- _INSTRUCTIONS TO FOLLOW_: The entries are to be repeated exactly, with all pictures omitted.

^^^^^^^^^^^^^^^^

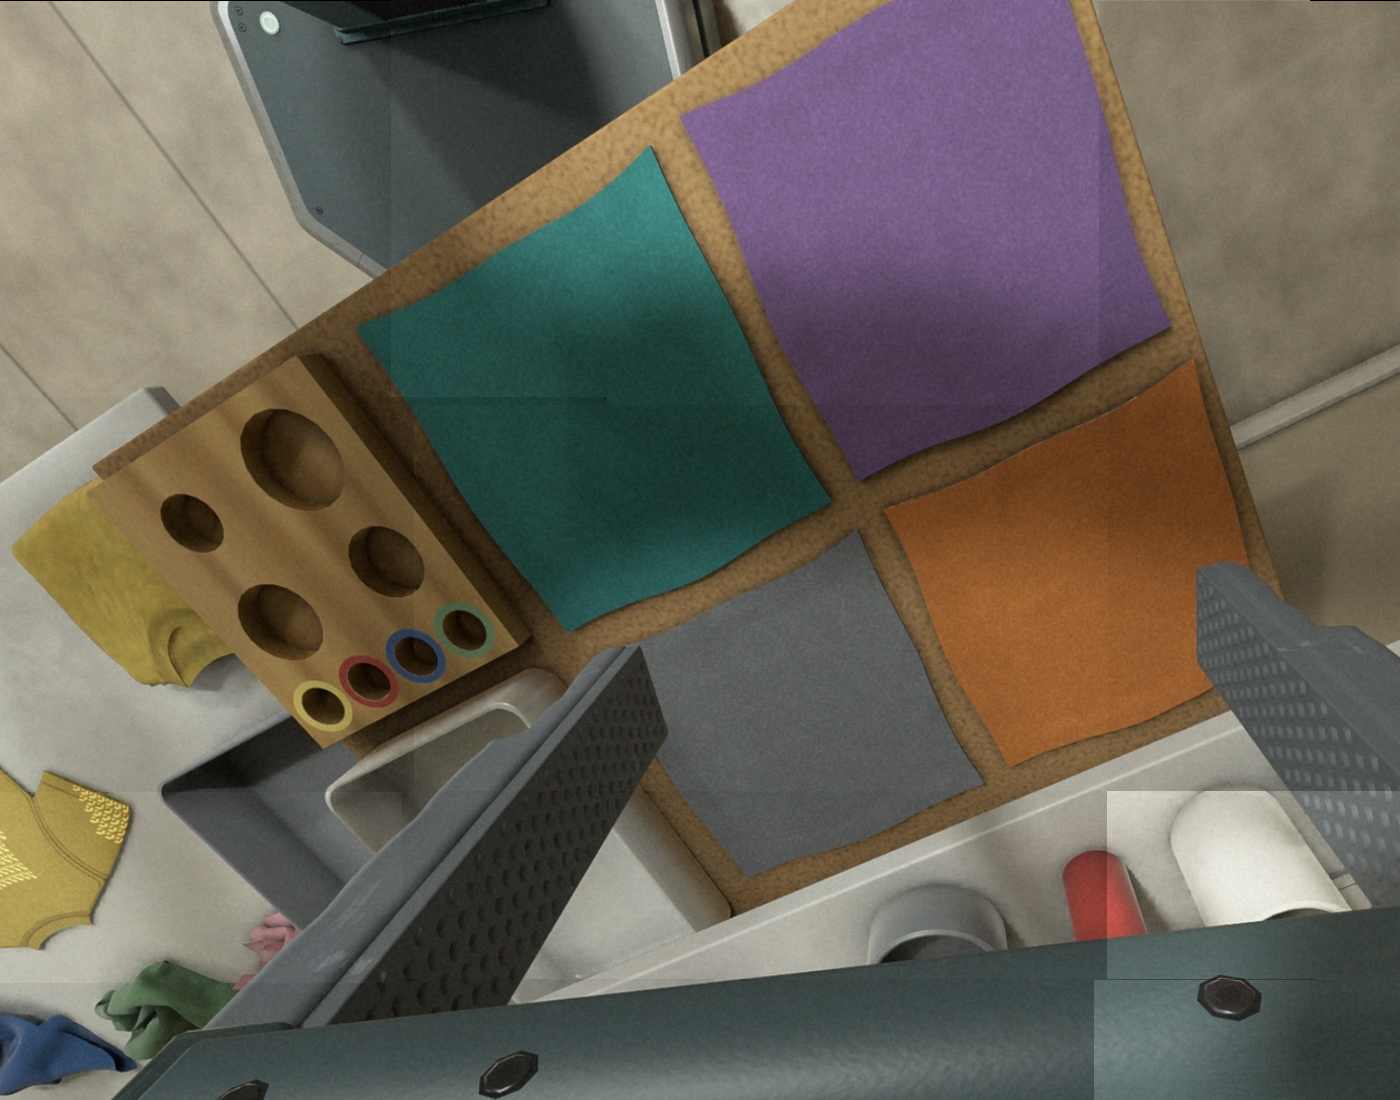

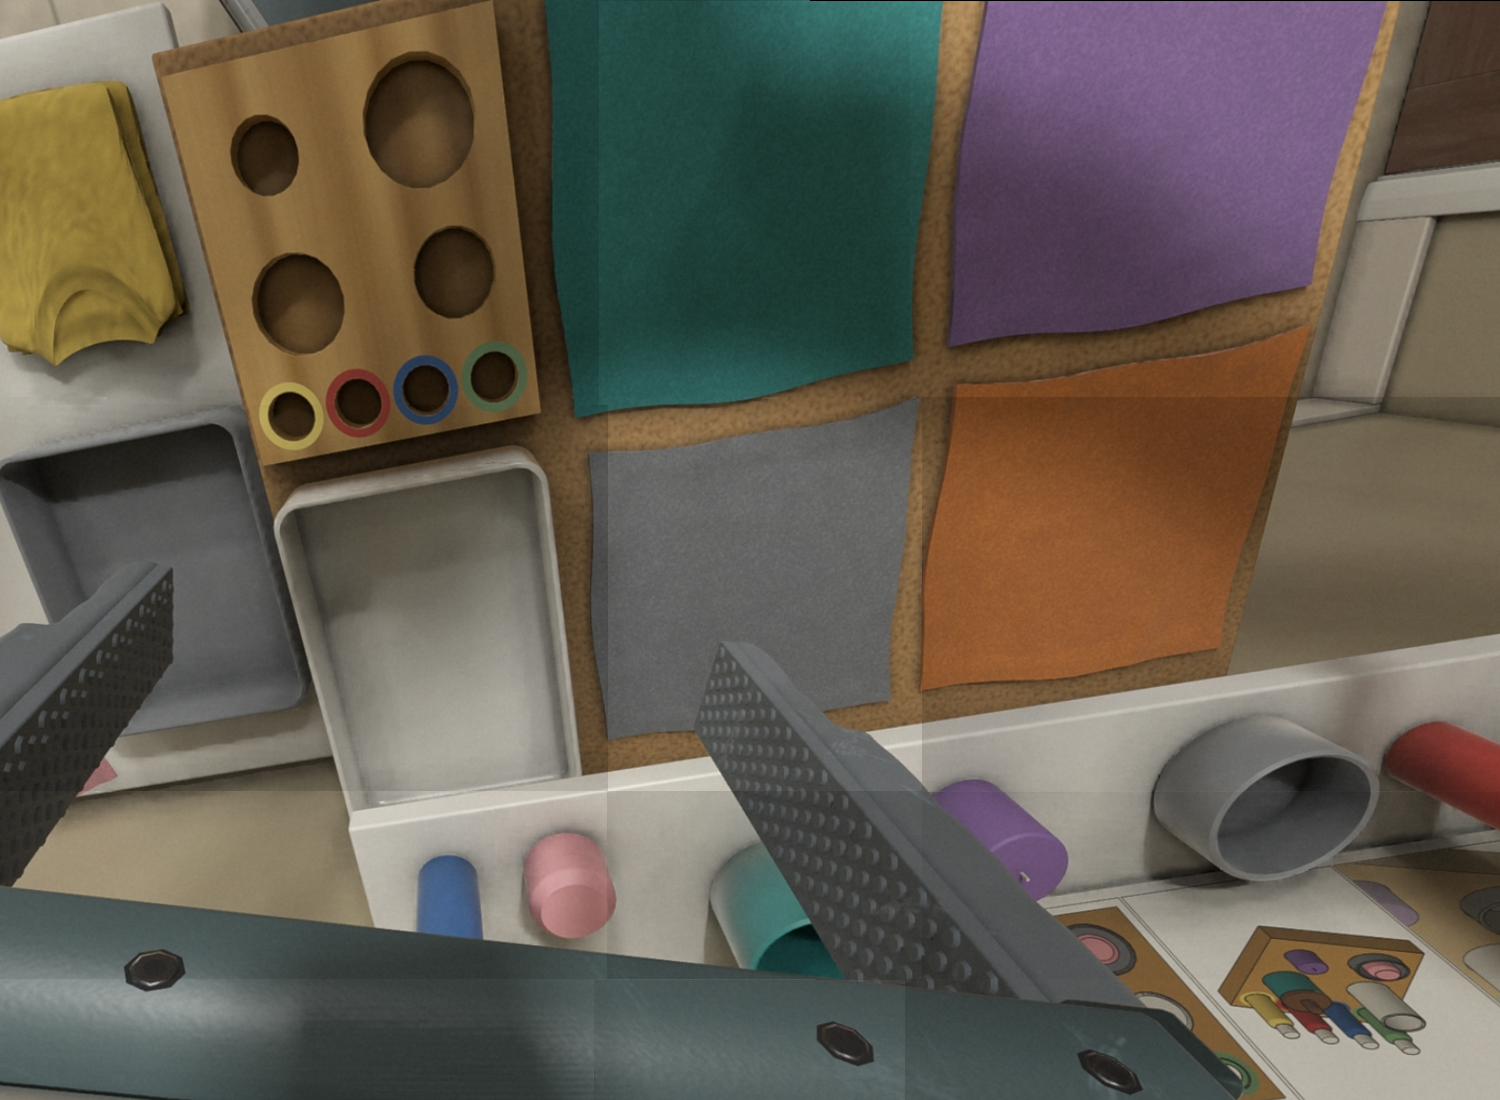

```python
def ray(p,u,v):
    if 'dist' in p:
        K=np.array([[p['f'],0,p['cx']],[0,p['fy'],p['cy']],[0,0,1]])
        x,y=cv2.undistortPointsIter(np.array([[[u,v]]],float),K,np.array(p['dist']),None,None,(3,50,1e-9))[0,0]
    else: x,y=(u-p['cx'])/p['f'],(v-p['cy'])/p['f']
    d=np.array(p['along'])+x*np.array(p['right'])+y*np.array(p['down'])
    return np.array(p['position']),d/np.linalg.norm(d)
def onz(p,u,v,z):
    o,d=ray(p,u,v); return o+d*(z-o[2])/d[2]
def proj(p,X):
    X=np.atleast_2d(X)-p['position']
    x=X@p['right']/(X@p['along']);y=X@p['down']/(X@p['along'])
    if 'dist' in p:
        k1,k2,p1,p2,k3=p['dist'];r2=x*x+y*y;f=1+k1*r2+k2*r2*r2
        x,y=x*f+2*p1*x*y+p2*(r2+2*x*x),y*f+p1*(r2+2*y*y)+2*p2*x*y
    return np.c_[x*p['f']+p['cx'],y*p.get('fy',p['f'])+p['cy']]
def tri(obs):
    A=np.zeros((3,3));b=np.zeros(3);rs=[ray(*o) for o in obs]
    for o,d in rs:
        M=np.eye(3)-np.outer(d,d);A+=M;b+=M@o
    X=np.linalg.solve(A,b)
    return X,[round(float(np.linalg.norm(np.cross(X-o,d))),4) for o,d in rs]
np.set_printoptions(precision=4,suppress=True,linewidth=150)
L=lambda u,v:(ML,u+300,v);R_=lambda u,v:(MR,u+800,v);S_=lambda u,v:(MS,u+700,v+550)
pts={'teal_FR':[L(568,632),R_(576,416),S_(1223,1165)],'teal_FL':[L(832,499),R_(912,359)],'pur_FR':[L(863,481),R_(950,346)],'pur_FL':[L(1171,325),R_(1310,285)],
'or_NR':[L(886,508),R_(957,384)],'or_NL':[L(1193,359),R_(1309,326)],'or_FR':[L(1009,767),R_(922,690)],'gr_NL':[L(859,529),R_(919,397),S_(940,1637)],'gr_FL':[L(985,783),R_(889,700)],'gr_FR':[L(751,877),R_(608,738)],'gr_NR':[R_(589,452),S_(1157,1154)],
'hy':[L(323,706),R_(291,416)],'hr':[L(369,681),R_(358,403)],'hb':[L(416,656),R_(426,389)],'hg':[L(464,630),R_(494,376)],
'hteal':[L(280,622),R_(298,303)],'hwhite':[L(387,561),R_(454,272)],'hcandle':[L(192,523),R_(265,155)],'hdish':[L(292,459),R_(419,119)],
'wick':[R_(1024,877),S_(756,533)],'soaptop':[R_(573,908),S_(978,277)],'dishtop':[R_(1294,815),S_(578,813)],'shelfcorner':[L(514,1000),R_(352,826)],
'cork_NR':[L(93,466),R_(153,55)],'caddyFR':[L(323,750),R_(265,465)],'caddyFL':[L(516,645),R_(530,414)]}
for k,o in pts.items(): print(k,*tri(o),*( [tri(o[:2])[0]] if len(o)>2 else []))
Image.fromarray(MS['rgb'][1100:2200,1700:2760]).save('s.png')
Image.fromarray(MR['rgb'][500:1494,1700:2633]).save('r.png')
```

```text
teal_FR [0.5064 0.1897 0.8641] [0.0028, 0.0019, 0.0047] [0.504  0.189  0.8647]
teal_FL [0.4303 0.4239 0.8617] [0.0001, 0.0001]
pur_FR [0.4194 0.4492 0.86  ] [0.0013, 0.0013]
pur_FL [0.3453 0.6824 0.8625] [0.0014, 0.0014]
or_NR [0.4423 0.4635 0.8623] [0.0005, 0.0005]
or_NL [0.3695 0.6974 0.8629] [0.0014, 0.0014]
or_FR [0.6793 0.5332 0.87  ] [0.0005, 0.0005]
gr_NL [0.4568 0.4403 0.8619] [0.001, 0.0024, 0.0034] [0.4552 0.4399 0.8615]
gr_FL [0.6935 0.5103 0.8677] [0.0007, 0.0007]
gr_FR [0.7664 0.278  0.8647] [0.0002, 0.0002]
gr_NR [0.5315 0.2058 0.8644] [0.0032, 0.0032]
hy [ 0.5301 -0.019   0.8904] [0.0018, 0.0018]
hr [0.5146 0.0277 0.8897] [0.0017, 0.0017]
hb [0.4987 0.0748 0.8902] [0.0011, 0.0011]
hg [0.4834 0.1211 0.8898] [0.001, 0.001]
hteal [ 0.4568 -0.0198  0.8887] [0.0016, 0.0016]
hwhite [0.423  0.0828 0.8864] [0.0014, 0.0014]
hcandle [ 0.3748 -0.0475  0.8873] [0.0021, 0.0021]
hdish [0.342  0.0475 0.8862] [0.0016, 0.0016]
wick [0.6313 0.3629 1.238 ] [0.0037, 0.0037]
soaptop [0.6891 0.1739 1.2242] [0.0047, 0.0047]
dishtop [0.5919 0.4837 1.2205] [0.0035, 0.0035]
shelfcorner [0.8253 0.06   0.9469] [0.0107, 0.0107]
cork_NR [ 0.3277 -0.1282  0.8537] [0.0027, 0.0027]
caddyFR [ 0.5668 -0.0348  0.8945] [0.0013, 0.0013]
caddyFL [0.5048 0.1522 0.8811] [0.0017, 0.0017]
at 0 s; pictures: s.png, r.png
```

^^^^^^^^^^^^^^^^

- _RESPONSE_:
```python
def ray(p,u,v):
    if 'dist' in p:
        K=np.array([[p['f'],0,p['cx']],[0,p['fy'],p['cy']],[0,0,1]])
        x,y=cv2.undistortPointsIter(np.array([[[u,v]]],float),K,np.array(p['dist']),None,None,(3,50,1e-9))[0,0]
    else: x,y=(u-p['cx'])/p['f'],(v-p['cy'])/p['f']
    d=np.array(p['along'])+x*np.array(p['right'])+y*np.array(p['down'])
    return np.array(p['position']),d/np.linalg.norm(d)
def onz(p,u,v,z):
    o,d=ray(p,u,v); return o+d*(z-o[2])/d[2]
def proj(p,X):
    X=np.atleast_2d(X)-p['position']
    x=X@p['right']/(X@p['along']);y=X@p['down']/(X@p['along'])
    if 'dist' in p:
        k1,k2,p1,p2,k3=p['dist'];r2=x*x+y*y;f=1+k1*r2+k2*r2*r2
        x,y=x*f+2*p1*x*y+p2*(r2+2*x*x),y*f+p1*(r2+2*y*y)+2*p2*x*y
    return np.c_[x*p['f']+p['cx'],y*p.get('fy',p['f'])+p['cy']]
def tri(obs):
    A=np.zeros((3,3));b=np.zeros(3);rs=[ray(*o) for o in obs]
    for o,d in rs:
        M=np.eye(3)-np.outer(d,d);A+=M;b+=M@o
    X=np.linalg.solve(A,b)
    return X,[round(float(np.linalg.norm(np.cross(X-o,d))),4) for o,d in rs]
np.set_printoptions(precision=4,suppress=True,linewidth=150)
L=lambda u,v:(ML,u+300,v);R_=lambda u,v:(MR,u+800,v);S_=lambda u,v:(MS,u+700,v+550)
pts={'teal_FR':[L(568,632),R_(576,416),S_(1223,1165)],'teal_FL':[L(832,499),R_(912,359)],'pur_FR':[L(863,481),R_(950,346)],'pur_FL':[L(1171,325),R_(1310,285)],
'or_NR':[L(886,508),R_(957,384)],'or_NL':[L(1193,359),R_(1309,326)],'or_FR':[L(1009,767),R_(922,690)],'gr_NL':[L(859,529),R_(919,397),S_(940,1637)],'gr_FL':[L(985,783),R_(889,700)],'gr_FR':[L(751,877),R_(608,738)],'gr_NR':[R_(589,452),S_(1157,1154)],
'hy':[L(323,706),R_(291,416)],'hr':[L(369,681),R_(358,403)],'hb':[L(416,656),R_(426,389)],'hg':[L(464,630),R_(494,376)],
'hteal':[L(280,622),R_(298,303)],'hwhite':[L(387,561),R_(454,272)],'hcandle':[L(192,523),R_(265,155)],'hdish':[L(292,459),R_(419,119)],
'wick':[R_(1024,877),S_(756,533)],'soaptop':[R_(573,908),S_(978,277)],'dishtop':[R_(1294,815),S_(578,813)],'shelfcorner':[L(514,1000),R_(352,826)],
'cork_NR':[L(93,466),R_(153,55)],'caddyFR':[L(323,750),R_(265,465)],'caddyFL':[L(516,645),R_(530,414)]}
for k,o in pts.items(): print(k,*tri(o),*( [tri(o[:2])[0]] if len(o)>2 else []))
Image.fromarray(MS['rgb'][1100:2200,1700:2760]).save('s.png')
Image.fromarray(MR['rgb'][500:1494,1700:2633]).save('r.png')
```

```text
teal_FR [0.5064 0.1897 0.8641] [0.0028, 0.0019, 0.0047] [0.504  0.189  0.8647]
teal_FL [0.4303 0.4239 0.8617] [0.0001, 0.0001]
pur_FR [0.4194 0.4492 0.86  ] [0.0013, 0.0013]
pur_FL [0.3453 0.6824 0.8625] [0.0014, 0.0014]
or_NR [0.4423 0.4635 0.8623] [0.0005, 0.0005]
or_NL [0.3695 0.6974 0.8629] [0.0014, 0.0014]
or_FR [0.6793 0.5332 0.87  ] [0.0005, 0.0005]
gr_NL [0.4568 0.4403 0.8619] [0.001, 0.0024, 0.0034] [0.4552 0.4399 0.8615]
gr_FL [0.6935 0.5103 0.8677] [0.0007, 0.0007]
gr_FR [0.7664 0.278  0.8647] [0.0002, 0.0002]
gr_NR [0.5315 0.2058 0.8644] [0.0032, 0.0032]
hy [ 0.5301 -0.019   0.8904] [0.0018, 0.0018]
hr [0.5146 0.0277 0.8897] [0.0017, 0.0017]
hb [0.4987 0.0748 0.8902] [0.0011, 0.0011]
hg [0.4834 0.1211 0.8898] [0.001, 0.001]
hteal [ 0.4568 -0.0198  0.8887] [0.0016, 0.0016]
hwhite [0.423  0.0828 0.8864] [0.0014, 0.0014]
hcandle [ 0.3748 -0.0475  0.8873] [0.0021, 0.0021]
hdish [0.342  0.0475 0.8862] [0.0016, 0.0016]
wick [0.6313 0.3629 1.238 ] [0.0037, 0.0037]
soaptop [0.6891 0.1739 1.2242] [0.0047, 0.0047]
dishtop [0.5919 0.4837 1.2205] [0.0035, 0.0035]
shelfcorner [0.8253 0.06   0.9469] [0.0107, 0.0107]
cork_NR [ 0.3277 -0.1282  0.8537] [0.0027, 0.0027]
caddyFR [ 0.5668 -0.0348  0.8945] [0.0013, 0.0013]
caddyFL [0.5048 0.1522 0.8811] [0.0017, 0.0017]
at 0 s; pictures: s.png, r.png
```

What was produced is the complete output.